Trey nodded again, sticking to analogies. “Let’s go one further, okay? Let’s just say we’d killed those two losers in the Hummer. They kill innocent people with the drugs they sell. We know they’re guilty. Sure, the Constitution ‘n’ all says they’re innocent until proven guilty in court, but—shit, Chief—we saw it with our own eyes. We don’t need no judge to tell us. Those guys sell hard drugs, and folks eventually die from those same drugs. So say we killed ‘em to boot. That’s against the letter a’ the law, too. But what about the common man’s law? It ain’t that big a deal, right? We killed a couple of killers and the world’s a better place for it. Right?”
Sutter’s eyes shone hard on Trey. “What the fuck are you tryin’ to tell me?”
“What Trey’s trying to relate to you, Chief,” Gordon Felps stood up and said, “is that we’re all trying to make Agan’s Point a better place, while we’re serving our own better interests at the same time.”
“The Squatters,” Sutter cr
oaked.
“Yes, Chief. They’re a negative element, and they need to go. I won’t lie to you. I want them gone so that I can make a lot of money by turning Agan’s Point into the clean, upscale community it deserves to be. Trey wants them gone so that he can benefit financially as well. The Squatters are slowly sliding away from acceptable levels of morality. They’re getting Into the drug trade themselves, which can only be bad for Agan’s Point. If the Squatters leave, then Judy Parker will sell the land to me and we can get on with the business of progress.”
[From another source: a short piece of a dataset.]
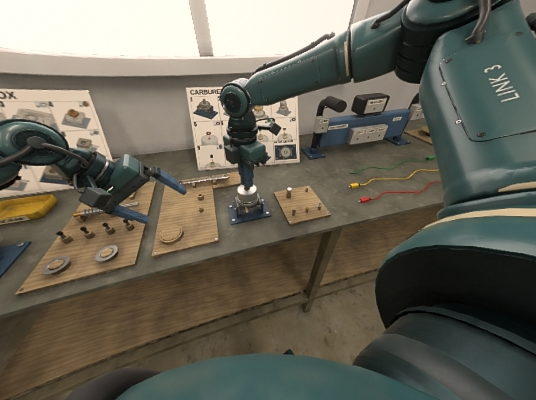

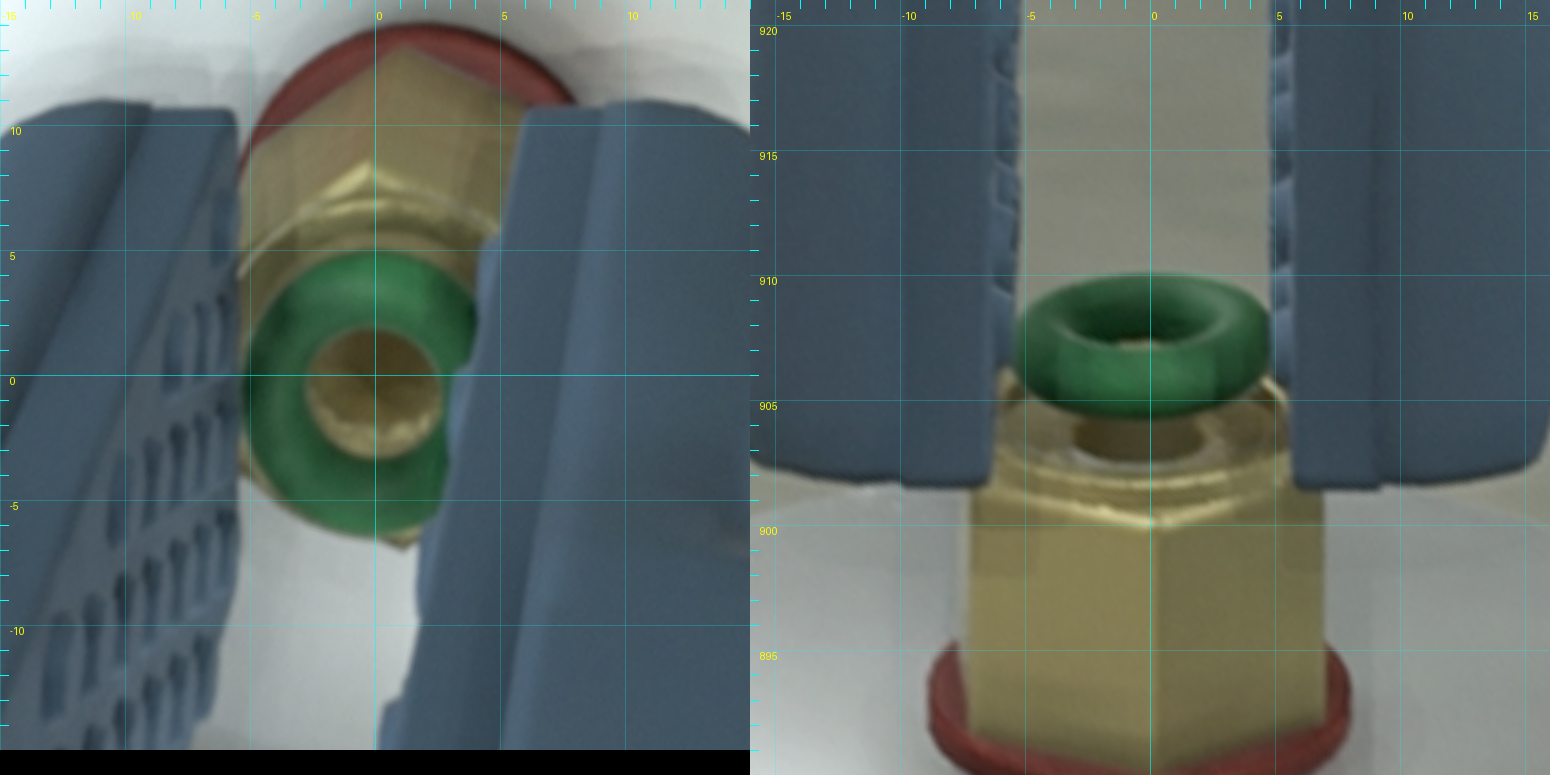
“What Mr. Felps is sayin’, Chief,” Trey spoke up, “is that we want the Squatters gone . . . so we’re helpin’ ’em along.”
The silence seemed to tick along with the darkness, and with Sutter’s contemplations. “Helping ’em . . . along.”
“That’s right,” Felps continued in a monotone. “We knew that the Hilds were selling hard drugs, so I paid Junior Caudill to kill them, and to make it appear to be part of a turf-war scenario.”
“He jazzed up the facts,” Trey added. “To make it look more convincing to the state cops.”
“And then I paid Ricky Caudill to burn down the Ealds’ shack, because we also had it on good authority that they were running a meth lab out of it. Dwayne, too, by the way. He was the first contractor on my payroll. He killed about a half dozen Squatters who we also knew were working drugs.”
Sutter stood stock-still. Now it was all unfolding before his face and his very life. “Ah, and you say you knew that these Squatters were into drugs, so you were takin’ the law into your own hands by killin’ ’em. To make Agan’s Point a better place.”
“Yes,” Felps said. “And to serve our own gain.”
“So how did you know the Hilds ‘n’ the Ealds were into meth?”
“Street intelligence, Chief Sutter. The best kind, which, as a police officer yourself, you already know.”
“I’d been hearin’ about it for a while, Chief,” Trey said.
“Hearin’ about it from who?”
“State cops here ‘n’ there, and county. Plus just bits ‘n’ pieces I’d been hearin’ on the job. It’s all legit, boss. We wouldn’t have done it if we hadn’t known it was rock-solid.”